Figure 2. Cdc42 reduction alleviated APC^Min/+ intestinal polyposis.

(A) Western blots showed increased levels of active Cdc42 in small and large intestines of 7-week APC^Min/+ mouse intestines compared with age matched wild type mice of same genetic background (left panel, compare lanes 1–3 to lanes 4–6). Total and active Cdc42 were increased in older APC^Min/+ mice (right panel). Jej: jejunum; Ile: ileum; Col: colon.

(B) Arhgef4 immunohistochemstry showed expansion of its expression domain into adenomatous tissues in APC^Min/+ intestines.

(C) Dysplastic lesion in 40-day old APC^Min/+ mice. Note that the distorted glands possess large eosinophilic granular debris, typically found in.Paneth cells.

(D) Total deletion of Cdc42 in Cdc42^ΔIEC; APC^Min/+ mice caused epithelial cystic formations. No dysplastic crypt was found. There is a complete loss of Paneth cell granule in crypts.

(E) Western blots for total, active Cdc42, and several Wnt targets. Note that Cdc42^fl/+;Vil-Cre littermate mice, phenotypically wild type in terms of intestinal development and function (19), were used as reference.
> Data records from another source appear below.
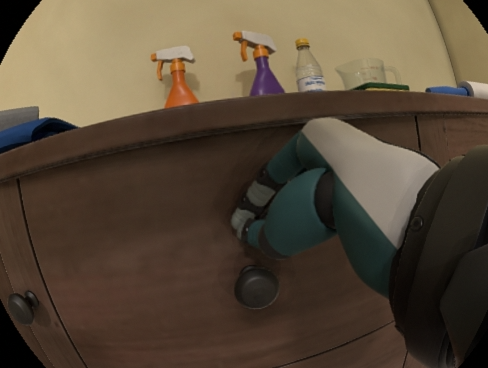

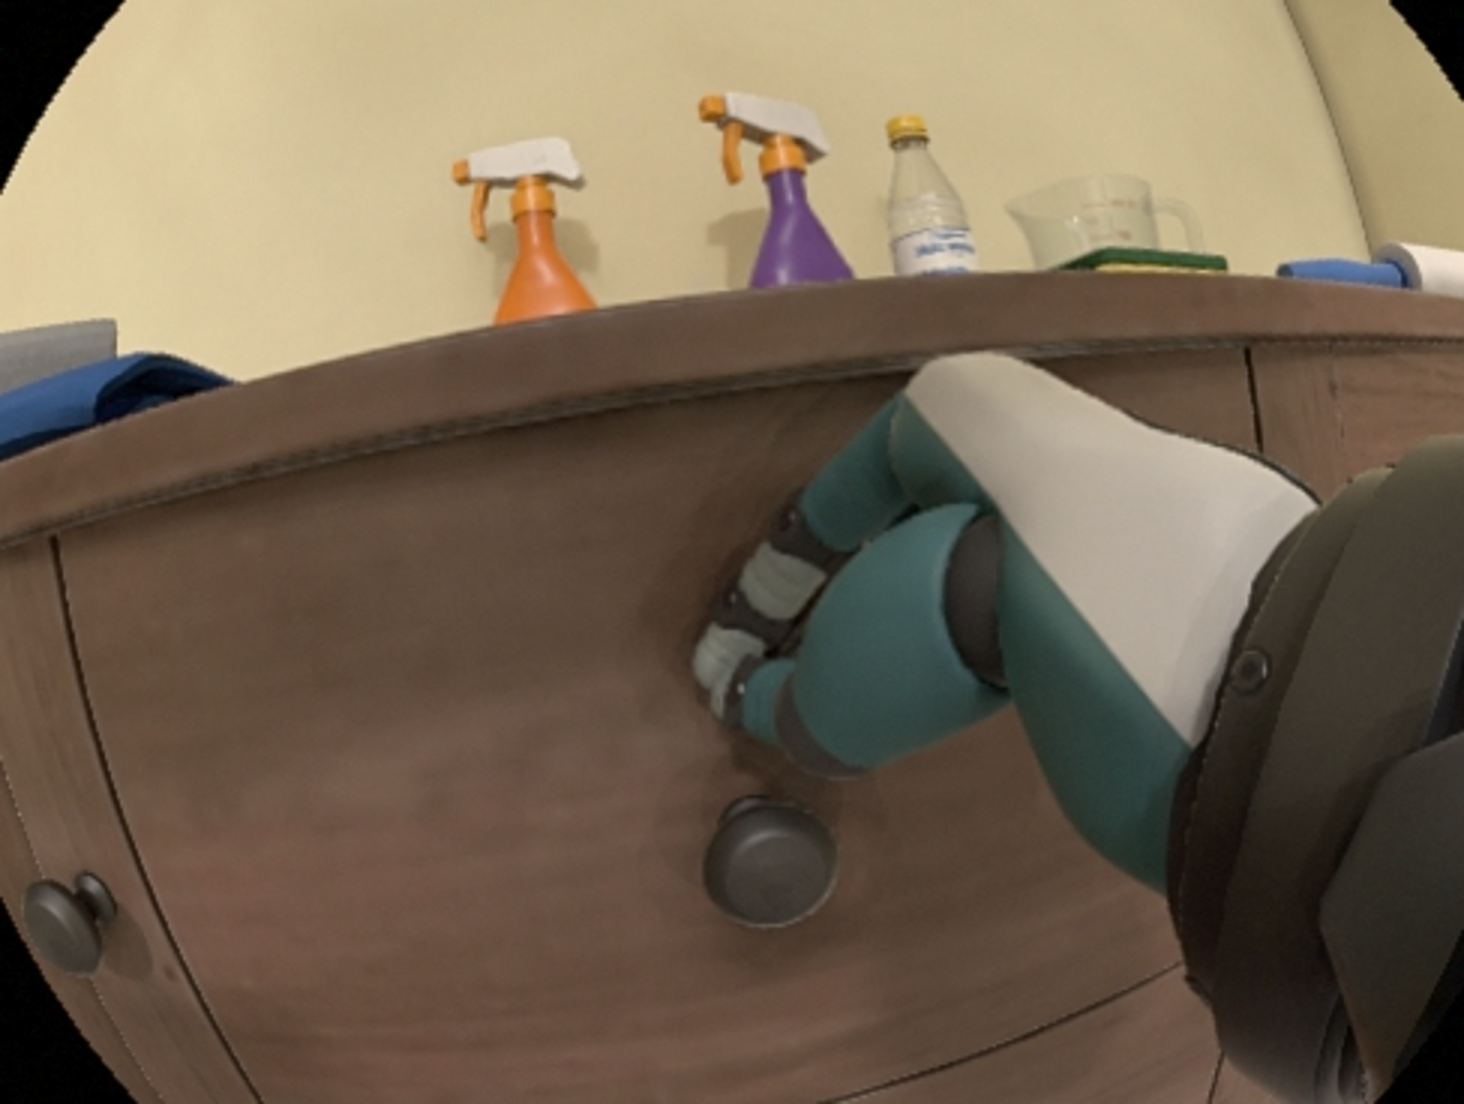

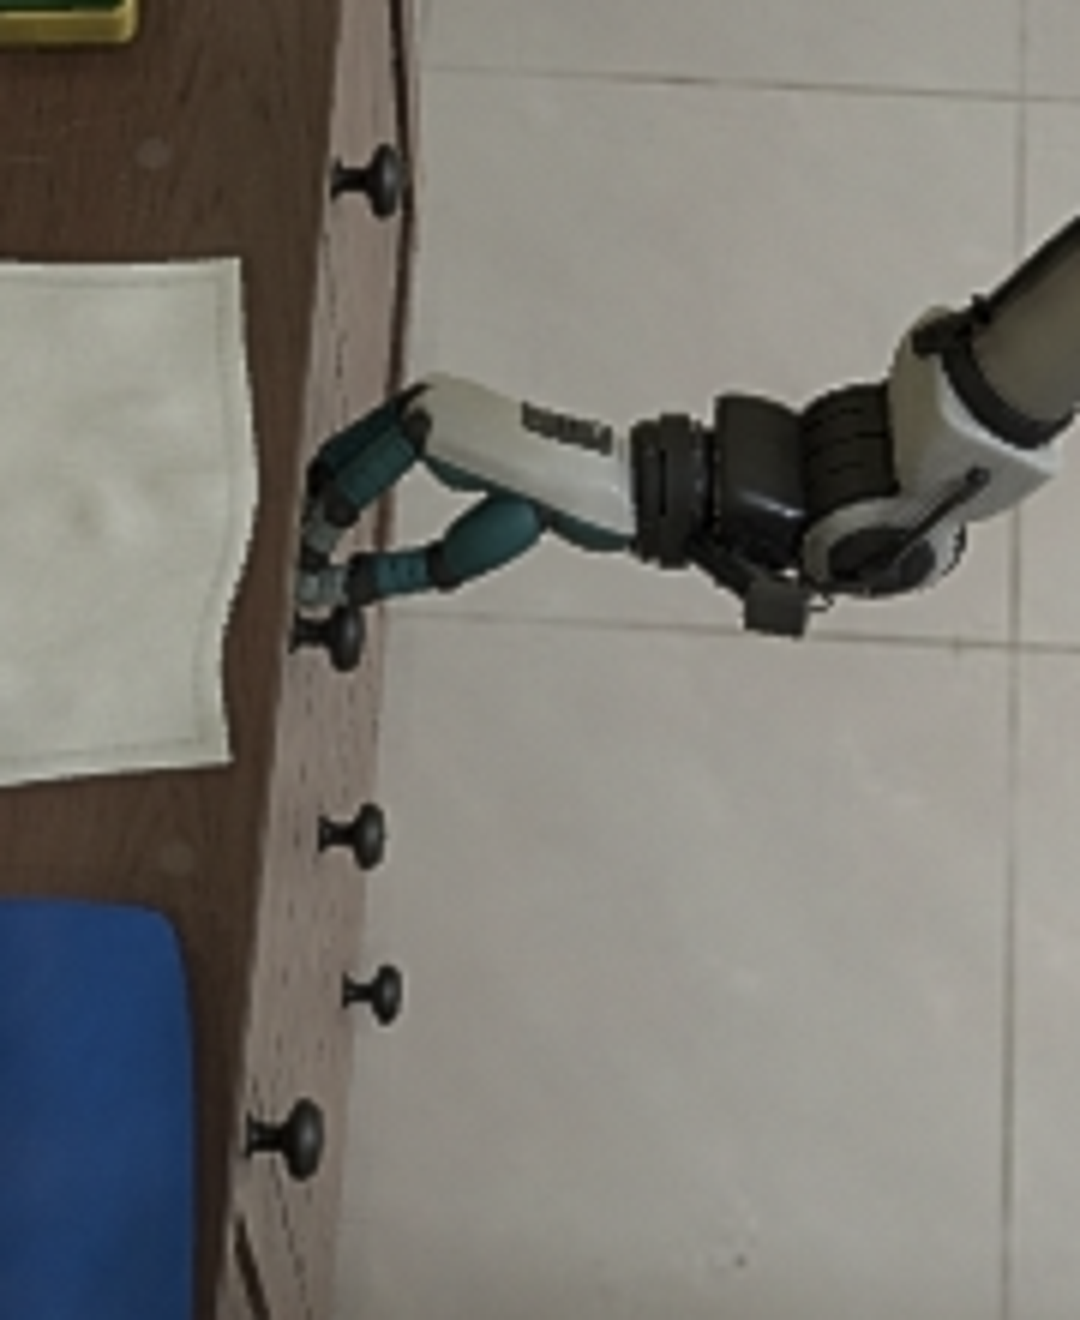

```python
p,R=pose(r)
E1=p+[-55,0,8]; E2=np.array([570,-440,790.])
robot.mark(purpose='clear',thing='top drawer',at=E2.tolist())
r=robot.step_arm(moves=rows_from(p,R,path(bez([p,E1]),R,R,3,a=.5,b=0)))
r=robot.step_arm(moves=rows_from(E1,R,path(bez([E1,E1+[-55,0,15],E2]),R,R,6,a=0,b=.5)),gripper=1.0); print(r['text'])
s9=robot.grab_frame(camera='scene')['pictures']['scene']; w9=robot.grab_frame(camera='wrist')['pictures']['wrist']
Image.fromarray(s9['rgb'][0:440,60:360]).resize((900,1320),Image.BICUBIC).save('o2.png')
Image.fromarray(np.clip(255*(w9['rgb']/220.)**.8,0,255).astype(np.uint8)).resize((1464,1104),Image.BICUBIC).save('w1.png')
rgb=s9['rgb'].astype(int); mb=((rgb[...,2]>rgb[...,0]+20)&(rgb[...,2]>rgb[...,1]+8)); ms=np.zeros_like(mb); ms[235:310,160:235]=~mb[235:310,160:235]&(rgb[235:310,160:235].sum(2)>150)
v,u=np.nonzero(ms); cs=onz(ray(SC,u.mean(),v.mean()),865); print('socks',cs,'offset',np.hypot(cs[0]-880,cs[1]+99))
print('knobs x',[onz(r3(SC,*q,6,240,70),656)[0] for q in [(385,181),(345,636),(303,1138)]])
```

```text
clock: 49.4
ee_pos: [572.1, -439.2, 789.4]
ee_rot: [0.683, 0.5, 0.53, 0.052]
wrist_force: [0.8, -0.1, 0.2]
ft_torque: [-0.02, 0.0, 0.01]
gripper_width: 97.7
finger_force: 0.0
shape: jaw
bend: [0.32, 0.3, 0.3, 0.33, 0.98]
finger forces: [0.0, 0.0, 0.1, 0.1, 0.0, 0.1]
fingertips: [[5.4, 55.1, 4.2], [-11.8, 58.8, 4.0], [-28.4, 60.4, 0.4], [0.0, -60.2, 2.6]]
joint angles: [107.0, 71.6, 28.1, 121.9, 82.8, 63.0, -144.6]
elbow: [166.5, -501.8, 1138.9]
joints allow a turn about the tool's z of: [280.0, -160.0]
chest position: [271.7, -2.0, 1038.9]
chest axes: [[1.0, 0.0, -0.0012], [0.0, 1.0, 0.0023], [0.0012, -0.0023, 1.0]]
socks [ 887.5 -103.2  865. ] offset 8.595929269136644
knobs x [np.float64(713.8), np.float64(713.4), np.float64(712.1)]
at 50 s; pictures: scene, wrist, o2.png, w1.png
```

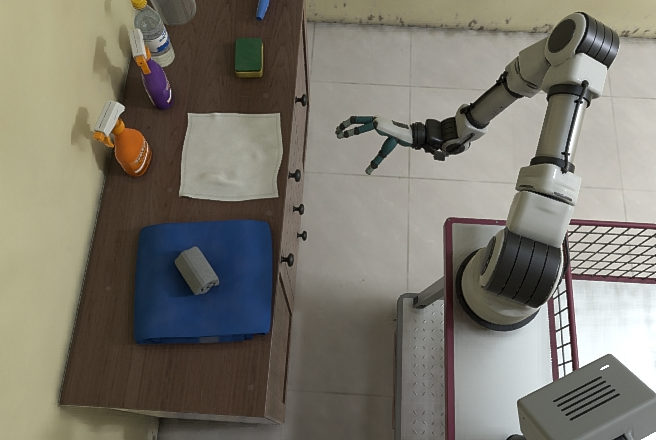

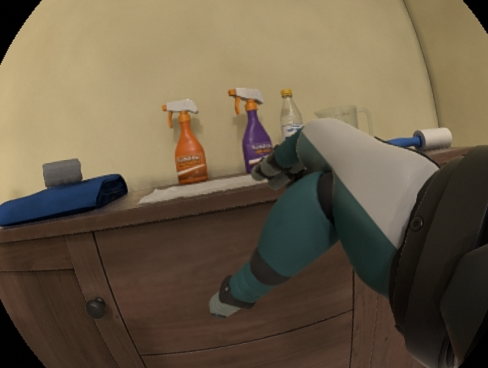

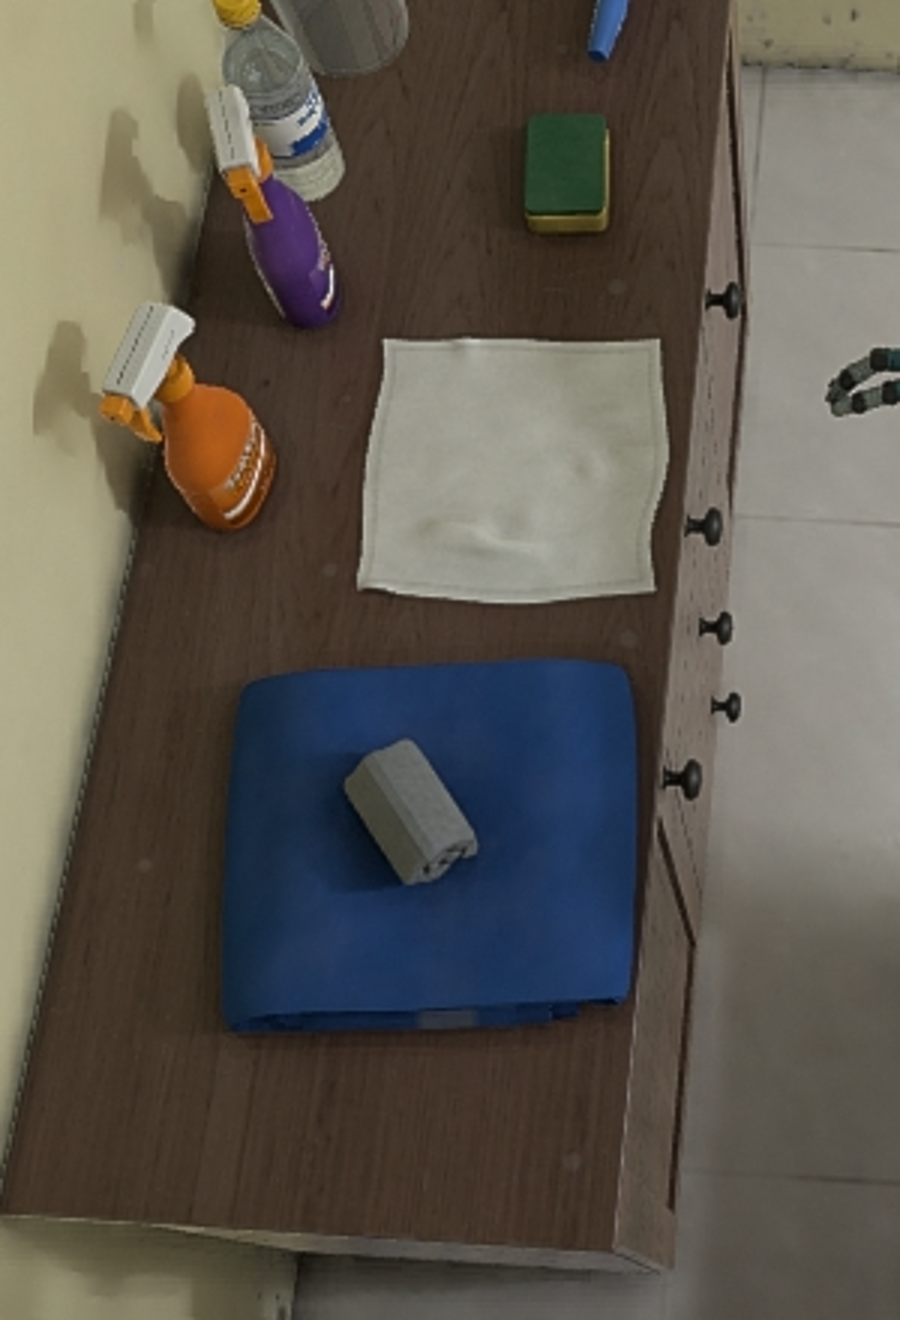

(F) Cdc42 reduction decreased the tumor load in APC^Min/+ mouse intestines. Macroscopic polyp detection by indigo carmine staining was followed by histology analyses and β-catenin immunohistochemistry on swiss-roll intestinal sections to identify adenoma. Note that Cdc42 inhibition reduced β-catenin nuclear but not epithelial junction staining. All comparison was made from same intestinal segments from littermate animals unless specified otherwise.

(G) Tumor numbers were counted and sizes were measured in duodenum, jejunum and ileum of mice with indicated genotypes. * indicates p<0.05 when compared to Cdc42^L/+;Vil-Cre; and # indicates p<0.05 when compared to APC^Min/+ mice. Scale bars, 5 μm.